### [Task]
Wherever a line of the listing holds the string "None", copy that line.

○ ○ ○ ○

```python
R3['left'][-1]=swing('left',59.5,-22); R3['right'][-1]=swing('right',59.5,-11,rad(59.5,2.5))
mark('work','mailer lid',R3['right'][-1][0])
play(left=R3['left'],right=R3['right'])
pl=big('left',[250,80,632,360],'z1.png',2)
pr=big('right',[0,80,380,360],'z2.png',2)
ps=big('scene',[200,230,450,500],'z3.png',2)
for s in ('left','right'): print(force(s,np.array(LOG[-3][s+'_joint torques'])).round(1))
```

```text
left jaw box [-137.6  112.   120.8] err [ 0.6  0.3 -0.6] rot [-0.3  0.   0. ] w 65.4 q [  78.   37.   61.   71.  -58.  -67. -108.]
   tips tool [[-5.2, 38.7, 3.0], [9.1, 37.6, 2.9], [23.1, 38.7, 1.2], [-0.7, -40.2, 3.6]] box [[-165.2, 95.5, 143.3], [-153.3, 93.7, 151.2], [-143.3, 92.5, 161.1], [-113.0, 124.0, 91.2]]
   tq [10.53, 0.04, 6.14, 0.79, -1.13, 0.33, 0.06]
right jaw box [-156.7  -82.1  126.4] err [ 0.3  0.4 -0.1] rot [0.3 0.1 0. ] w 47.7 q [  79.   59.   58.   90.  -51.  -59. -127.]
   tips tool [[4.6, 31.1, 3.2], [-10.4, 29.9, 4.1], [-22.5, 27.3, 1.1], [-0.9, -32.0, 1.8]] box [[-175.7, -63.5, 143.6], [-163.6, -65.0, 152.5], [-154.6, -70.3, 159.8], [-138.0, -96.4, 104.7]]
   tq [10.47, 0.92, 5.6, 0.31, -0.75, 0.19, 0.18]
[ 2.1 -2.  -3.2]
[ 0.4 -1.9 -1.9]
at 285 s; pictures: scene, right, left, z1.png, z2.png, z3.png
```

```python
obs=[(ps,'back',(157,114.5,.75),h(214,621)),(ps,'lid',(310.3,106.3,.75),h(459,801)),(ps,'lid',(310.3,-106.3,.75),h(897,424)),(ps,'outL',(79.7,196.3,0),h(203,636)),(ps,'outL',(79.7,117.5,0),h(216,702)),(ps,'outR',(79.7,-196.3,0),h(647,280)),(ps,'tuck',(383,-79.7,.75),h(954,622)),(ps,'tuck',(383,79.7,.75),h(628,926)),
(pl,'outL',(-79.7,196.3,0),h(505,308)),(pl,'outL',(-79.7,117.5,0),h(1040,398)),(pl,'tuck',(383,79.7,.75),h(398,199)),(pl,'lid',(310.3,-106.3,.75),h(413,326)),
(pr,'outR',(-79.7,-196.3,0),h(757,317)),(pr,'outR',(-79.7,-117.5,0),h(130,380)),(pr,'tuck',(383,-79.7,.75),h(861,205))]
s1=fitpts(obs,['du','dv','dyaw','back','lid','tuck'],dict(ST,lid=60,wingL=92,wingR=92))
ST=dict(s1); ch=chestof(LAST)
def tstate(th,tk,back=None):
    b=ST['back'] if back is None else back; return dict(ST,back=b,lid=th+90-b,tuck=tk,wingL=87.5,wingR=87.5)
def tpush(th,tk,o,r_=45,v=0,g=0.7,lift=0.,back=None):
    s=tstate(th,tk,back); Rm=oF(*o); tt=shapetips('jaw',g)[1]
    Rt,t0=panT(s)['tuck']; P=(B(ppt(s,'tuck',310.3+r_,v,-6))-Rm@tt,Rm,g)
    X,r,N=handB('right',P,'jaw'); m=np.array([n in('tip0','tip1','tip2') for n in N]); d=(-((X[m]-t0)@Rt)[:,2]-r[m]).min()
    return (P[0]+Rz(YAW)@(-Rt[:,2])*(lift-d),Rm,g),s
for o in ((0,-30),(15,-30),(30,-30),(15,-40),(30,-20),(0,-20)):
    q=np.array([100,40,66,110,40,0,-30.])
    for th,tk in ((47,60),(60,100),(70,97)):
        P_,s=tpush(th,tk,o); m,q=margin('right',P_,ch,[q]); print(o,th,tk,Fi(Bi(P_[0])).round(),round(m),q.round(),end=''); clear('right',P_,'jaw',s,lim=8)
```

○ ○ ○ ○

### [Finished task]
def tstate(th,tk,back=None):
    b=ST['back'] if back is None else back; return dict(ST,back=b,lid=th+90-b,tuck=tk,wingL=87.5,wingR=87.5)
def tpush(th,tk,o,r_=45,v=0,g=0.7,lift=0.,back=None):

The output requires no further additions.